Semi-structured interviews will be undertaken to gather information about the feasibility and acceptability of the health check, the availability of reasonable adjustments, reasons for non-attendance, and barriers and facilitators to implementation in the NHS. The interviews will be analysed using thematic analysis and informed by implementation science theory, in particular Normalisation Process Theory [40] to focus on what the implementation challenges and mechanisms of embedding health checks into practice are.

Data analysis

The interviews will be analysed using an inductive approach with subsequent mapping to Normalisation Process Theory framework (NPT [40]). The components of NPT framework look at coherence (i.e. meaning and sense making), cognitive participation (i.e. commitment and engagement), collection action (i.e. work participants do to make the intervention function), and finally reflexive monitoring (i.e. reflections or appraisals of the intervention) [41]. Throughout the analysis, we will engage with the wider research team and patient and public involvement (PPI) groups to check and discuss analysis and interpretation of the interview data. This approach will ensure the analysis is both rigorous and trustworthy.

Project management

The study consortium includes experienced autism researchers, health professionals including GPs, autistic adults, trial managers, health economists, statisticians, and representatives of the National Autistic Society. The study consortium will meet every 3 to 4 months for the duration of the study. Cumbria, Northumberland, Tyne, and Wear NHS Foundation Trust will sponsor and monitor the study. We will conduct monitoring visits with sites after the first consent to ensure adherence to consent and data storage procedures and maintenance of investigator site file; this will be carried out for each sites undertaking their own consents and for one randomly selected site in each trial arm where RDN and the research team have completed consent.

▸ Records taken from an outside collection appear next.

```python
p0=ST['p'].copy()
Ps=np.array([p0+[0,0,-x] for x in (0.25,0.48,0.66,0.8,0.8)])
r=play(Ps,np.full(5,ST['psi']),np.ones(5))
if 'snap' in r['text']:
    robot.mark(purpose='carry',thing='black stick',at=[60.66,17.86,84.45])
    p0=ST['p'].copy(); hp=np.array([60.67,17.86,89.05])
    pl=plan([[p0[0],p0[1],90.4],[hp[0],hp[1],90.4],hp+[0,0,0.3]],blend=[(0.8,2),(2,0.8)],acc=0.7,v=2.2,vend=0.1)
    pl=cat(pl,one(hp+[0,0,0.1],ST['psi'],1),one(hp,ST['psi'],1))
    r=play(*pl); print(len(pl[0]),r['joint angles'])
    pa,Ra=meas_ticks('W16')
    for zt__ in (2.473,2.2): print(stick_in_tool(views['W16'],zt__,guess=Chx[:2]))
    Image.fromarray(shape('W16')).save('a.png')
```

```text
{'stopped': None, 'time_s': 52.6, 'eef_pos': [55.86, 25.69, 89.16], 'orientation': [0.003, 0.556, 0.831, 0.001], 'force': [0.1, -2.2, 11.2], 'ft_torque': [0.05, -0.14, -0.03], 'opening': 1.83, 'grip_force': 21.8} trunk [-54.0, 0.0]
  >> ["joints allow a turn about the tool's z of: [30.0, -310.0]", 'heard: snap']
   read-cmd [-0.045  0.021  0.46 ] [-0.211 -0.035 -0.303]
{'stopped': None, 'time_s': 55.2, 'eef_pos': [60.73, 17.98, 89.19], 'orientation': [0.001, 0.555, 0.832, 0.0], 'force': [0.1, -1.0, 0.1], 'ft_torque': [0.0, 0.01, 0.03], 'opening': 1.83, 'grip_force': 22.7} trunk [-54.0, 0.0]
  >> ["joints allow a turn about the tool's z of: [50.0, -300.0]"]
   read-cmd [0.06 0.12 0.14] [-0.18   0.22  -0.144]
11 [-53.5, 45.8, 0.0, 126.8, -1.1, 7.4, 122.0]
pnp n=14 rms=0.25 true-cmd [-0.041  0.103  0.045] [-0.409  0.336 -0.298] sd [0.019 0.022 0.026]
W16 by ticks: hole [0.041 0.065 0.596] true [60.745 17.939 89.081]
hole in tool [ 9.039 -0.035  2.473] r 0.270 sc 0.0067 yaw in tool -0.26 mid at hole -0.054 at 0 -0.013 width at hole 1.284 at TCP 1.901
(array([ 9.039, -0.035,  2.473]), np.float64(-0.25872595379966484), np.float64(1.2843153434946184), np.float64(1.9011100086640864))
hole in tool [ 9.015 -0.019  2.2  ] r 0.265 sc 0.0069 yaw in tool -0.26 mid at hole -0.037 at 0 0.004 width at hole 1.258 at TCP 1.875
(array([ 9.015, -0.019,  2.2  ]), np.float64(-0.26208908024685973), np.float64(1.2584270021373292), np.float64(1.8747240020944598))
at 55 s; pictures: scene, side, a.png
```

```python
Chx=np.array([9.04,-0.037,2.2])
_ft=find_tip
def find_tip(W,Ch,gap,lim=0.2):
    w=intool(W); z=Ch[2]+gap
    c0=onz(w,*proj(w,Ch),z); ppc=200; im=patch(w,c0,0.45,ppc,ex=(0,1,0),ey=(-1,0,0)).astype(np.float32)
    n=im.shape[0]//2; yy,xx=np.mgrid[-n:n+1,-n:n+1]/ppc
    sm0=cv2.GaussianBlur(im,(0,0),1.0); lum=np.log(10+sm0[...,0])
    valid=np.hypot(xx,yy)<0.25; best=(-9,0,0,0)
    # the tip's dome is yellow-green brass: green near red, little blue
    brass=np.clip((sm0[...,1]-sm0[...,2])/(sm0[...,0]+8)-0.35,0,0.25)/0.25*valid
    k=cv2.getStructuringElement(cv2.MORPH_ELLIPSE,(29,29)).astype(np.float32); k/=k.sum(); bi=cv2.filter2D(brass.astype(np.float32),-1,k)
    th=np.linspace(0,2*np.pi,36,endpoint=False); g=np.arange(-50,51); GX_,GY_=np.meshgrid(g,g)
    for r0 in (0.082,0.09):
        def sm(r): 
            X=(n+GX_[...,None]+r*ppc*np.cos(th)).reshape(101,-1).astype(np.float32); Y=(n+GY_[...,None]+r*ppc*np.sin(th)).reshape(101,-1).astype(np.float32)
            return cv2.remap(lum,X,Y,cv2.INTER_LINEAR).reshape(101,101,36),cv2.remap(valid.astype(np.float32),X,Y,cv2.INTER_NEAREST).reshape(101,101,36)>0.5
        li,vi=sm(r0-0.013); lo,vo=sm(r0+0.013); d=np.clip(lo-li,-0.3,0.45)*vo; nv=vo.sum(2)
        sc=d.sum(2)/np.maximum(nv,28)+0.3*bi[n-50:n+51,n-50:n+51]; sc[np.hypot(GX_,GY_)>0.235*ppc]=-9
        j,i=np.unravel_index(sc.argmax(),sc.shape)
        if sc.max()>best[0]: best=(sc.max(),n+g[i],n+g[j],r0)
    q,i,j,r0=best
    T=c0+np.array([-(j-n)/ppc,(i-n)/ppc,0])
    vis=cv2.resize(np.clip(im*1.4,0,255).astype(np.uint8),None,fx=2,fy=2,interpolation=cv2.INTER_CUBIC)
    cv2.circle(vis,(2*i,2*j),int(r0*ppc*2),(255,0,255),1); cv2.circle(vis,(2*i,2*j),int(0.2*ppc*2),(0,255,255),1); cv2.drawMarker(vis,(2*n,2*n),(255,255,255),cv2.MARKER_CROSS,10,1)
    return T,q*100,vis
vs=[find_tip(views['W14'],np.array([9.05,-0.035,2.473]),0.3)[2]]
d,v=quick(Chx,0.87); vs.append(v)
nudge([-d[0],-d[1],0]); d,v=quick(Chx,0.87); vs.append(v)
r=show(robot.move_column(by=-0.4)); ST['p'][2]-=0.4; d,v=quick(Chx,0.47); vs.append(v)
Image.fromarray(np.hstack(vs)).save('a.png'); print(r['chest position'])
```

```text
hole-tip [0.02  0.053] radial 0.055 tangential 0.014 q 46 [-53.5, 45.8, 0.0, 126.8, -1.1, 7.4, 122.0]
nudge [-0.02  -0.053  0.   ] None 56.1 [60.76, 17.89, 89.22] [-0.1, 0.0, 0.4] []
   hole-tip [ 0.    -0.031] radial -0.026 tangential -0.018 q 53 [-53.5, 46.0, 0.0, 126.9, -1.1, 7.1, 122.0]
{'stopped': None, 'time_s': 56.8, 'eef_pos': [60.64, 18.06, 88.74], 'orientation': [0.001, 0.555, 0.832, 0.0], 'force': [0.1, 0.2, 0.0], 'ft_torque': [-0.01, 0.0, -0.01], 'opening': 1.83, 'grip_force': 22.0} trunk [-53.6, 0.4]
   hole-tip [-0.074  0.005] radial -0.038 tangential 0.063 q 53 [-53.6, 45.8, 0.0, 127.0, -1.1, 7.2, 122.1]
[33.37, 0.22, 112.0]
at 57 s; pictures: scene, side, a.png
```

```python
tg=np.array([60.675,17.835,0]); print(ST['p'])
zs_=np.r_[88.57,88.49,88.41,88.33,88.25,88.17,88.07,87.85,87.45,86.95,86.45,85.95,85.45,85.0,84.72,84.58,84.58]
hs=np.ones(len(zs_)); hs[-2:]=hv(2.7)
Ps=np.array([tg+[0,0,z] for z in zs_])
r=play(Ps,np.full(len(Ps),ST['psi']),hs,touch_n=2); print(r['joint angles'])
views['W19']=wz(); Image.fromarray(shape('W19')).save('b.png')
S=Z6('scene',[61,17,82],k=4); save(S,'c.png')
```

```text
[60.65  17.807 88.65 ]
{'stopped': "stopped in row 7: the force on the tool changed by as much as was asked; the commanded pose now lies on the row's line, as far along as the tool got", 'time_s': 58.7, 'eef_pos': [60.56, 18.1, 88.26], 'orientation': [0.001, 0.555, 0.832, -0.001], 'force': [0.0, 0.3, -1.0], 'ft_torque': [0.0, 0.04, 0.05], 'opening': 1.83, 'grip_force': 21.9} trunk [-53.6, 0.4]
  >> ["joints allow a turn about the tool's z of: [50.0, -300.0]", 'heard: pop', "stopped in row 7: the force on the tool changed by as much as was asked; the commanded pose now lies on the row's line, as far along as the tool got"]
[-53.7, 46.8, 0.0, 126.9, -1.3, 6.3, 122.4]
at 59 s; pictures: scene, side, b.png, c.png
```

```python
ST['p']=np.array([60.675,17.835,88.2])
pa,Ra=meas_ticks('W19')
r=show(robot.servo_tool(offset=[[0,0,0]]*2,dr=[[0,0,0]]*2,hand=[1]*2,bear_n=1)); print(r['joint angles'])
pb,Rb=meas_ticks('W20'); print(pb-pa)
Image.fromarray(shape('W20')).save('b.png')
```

Patient and public involvement

The outline of this study was co-designed with autistic people at a two-day summit on Autism and Ageing: Health and Wellbeing [18]. Autistic people and representatives of the National Autistic Society, as part of the study consortium, will be involved all aspects of the study, including co-designing the methods and study documents, supporting the engagement of autistic people in the development of the health check, and developing and co-delivering training, interpretation of results, and dissemination.

Dissemination plan

We will disseminate the trial findings in a number of ways. The research team and autistic advisors will create accessible and easily understandable summaries of the research findings for each of the stakeholder groups. We will create a short film to host on our website explaining what the health check involves for autistic people, carers and supports, and research participants from all stages of the research programme. The trial results will be presented at academic meetings and in research papers submitted to open-access, peer-reviewed scientific journals. The research team will create a media plan to communicate key messages and support autistic people and carers and supporters to tell their stories. Dissemination within healthcare services and to professionals will help identify suitable pathways in service provision and use in other services.

At the end of the trial, we will offer practices in the usual care arm training on autism. If we find the health check is effective, the research team will also offer training on health check delivery, make health checks materials available, and provide funding if required to those practices to support them to offer participants the health check.